Gay and lesbian groups ought to get behind efforts to re-elect Rep. LaVar Christensen. They should contribute to his campaigns. They might even consider forming an LGBT for LaVar PAC.

The Draper Republican might just be their best friend.

If it weren't for Christensen, hundreds of same-sex couples who are now legally married in the Beehive State might never have had that chance had he not gone on a quest a decade ago to define marriage in the Utah Constitution as a union between a man and a woman.

Christensen, an attorney, wrote Amendment 3 and sponsored the legislative measure that put it on the ballot. It passed overwhelmingly by voters who, according to most polls, had a far different attitude toward same-sex marriage than they do today.

Had that amendment not been on the ballot, and the state constitution never been changed to define marriage in that way, there would have been no lawsuit challenging its constitutionality. There would have been no ruling from U.S. District Judge Robert Shelby that the amendment banning same-sex marriages violated the Equal Protection Clause of the U.S. Constitution.

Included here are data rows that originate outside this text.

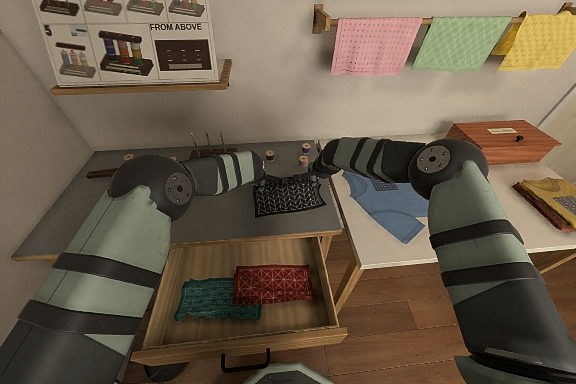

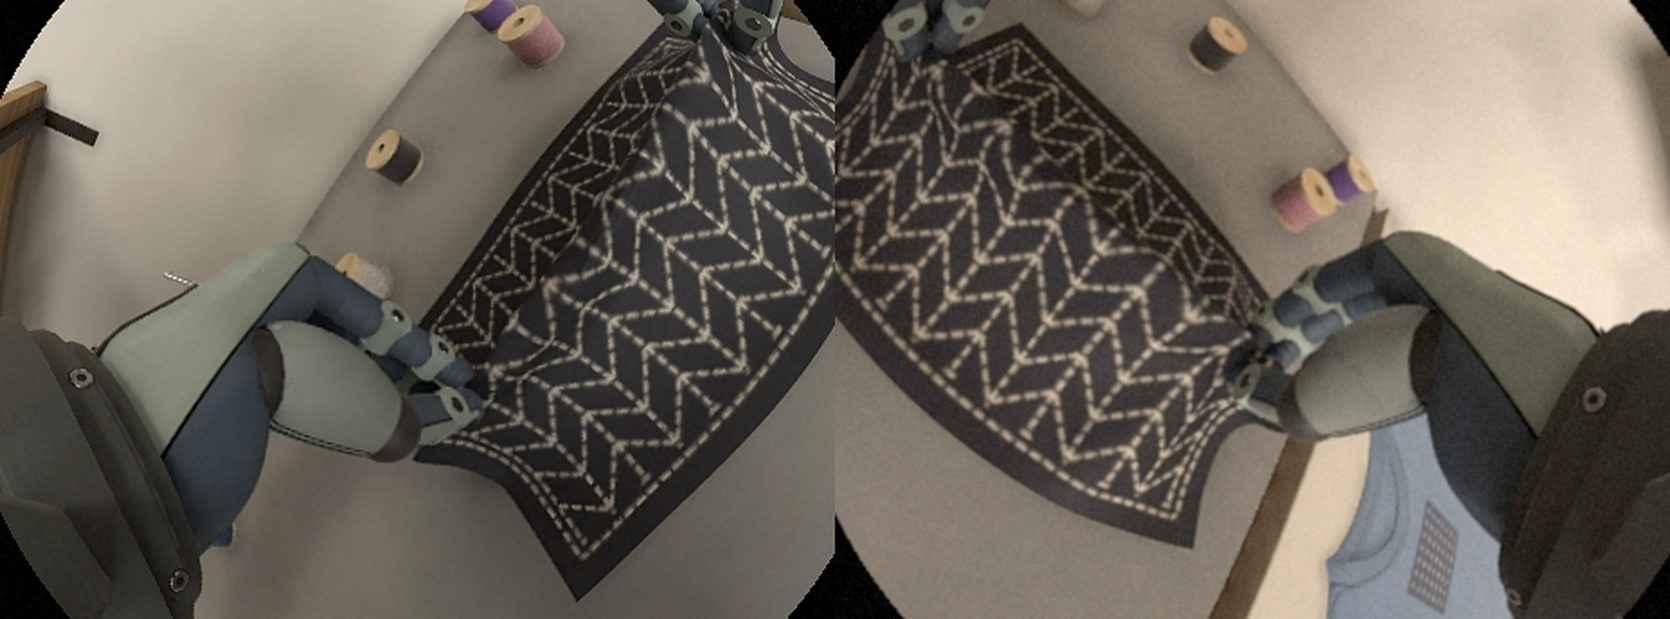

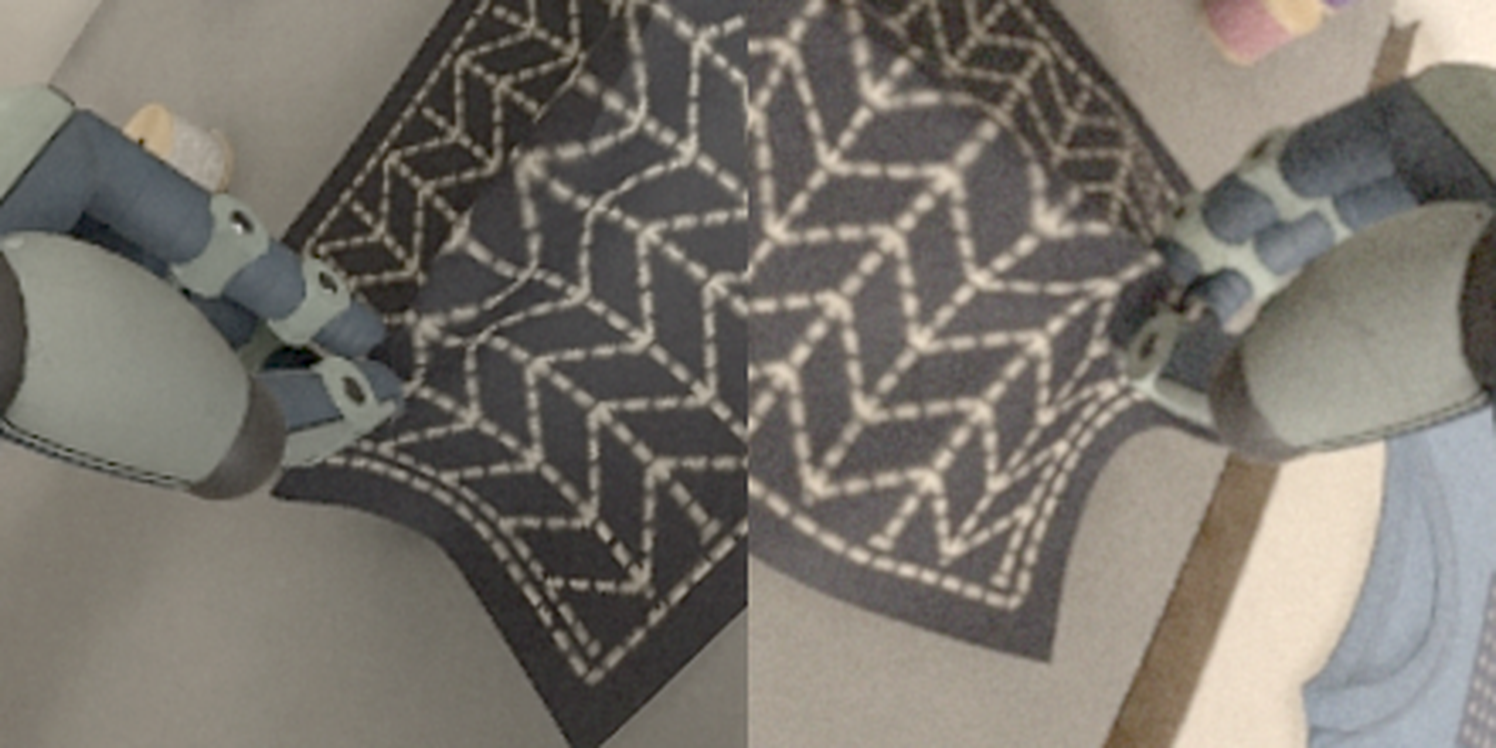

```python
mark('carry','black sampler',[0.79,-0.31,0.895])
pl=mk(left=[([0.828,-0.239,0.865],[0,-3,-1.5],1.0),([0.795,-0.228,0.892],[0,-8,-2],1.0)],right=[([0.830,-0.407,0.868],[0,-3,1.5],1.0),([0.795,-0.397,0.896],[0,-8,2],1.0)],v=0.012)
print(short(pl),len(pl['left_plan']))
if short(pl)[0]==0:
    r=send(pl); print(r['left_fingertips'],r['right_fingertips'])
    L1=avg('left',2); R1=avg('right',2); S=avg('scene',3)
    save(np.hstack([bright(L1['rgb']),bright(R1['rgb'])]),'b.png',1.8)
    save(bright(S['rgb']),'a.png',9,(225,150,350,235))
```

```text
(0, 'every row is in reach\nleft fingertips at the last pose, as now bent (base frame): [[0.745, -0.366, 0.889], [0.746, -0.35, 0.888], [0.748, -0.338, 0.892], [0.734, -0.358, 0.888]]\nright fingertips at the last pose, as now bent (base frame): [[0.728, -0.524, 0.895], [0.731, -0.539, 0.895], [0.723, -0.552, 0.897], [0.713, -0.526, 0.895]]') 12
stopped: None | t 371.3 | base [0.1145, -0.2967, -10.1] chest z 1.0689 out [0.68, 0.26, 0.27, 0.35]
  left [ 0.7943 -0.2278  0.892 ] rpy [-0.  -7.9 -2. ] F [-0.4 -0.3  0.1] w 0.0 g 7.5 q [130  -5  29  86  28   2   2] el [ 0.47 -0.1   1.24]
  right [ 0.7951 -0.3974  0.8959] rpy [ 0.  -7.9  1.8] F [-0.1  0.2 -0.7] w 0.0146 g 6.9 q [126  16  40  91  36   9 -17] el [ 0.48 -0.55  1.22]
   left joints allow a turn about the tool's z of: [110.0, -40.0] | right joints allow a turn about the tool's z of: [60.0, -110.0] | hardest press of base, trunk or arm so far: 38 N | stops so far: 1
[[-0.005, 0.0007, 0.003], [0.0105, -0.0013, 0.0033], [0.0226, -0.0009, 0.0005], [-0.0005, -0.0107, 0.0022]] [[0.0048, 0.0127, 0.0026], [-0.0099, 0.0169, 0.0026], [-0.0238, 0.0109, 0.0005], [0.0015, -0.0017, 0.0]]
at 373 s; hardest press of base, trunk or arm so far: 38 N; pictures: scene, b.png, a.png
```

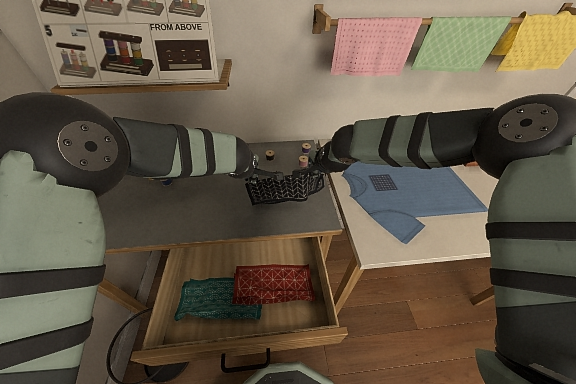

That ruling opened the door for Utah gay and lesbian couples to go to the altar.

Now Christensen is at it again. His House Bill 322 is a religious-liberty-protection bill that analysts say goes further than any First Amendment protection ever has. It would allow, for the first time, people of faith to sue other individuals for imposing on their religious beliefs. And it puts the burden on defendants to prove their actions were justified.

In other words, Christensen's bill is so broad, people of faith could go to court and seek damages every time they think their right to practice those beliefs has been blocked.

Could that have applied years ago, after Christensen left the Legislature to run for Congress, then sought to reclaim his seat in the Utah House after losing to then-Rep. Jim Matheson, D-Utah?

At the time, several colleagues of then-Rep. Sylvia Andersen, a Republican who had taken Christensen's place in the House, relayed a story that Christensen had approached his successor and urged her not to seek re-election because the Lord had told him that he needed to be back in the Legislature.

Andersen did not drop out and declined to talk about the conversation with Christensen when I asked her at the time. Christensen, in a long, rambling answer to my question, seemed to deny it.

Under Christensen's bill, however, could he have sued Andersen for denying his right to pursue his faith if the Lord indeed told him to get back into the Legislature?

Eric Weeks, a legislative attorney, warned lawmakers in a memo that the bill could raise "significant constitutional issues."

So if Christensen's long-shot bill passes and an advocacy group sues, claiming it would give religious folks the right to discriminate against gays and lesbians, and the measure ultimately meets the same fate in the courts as Amendment 3, who knows what broader protections the LGBT community could achieve?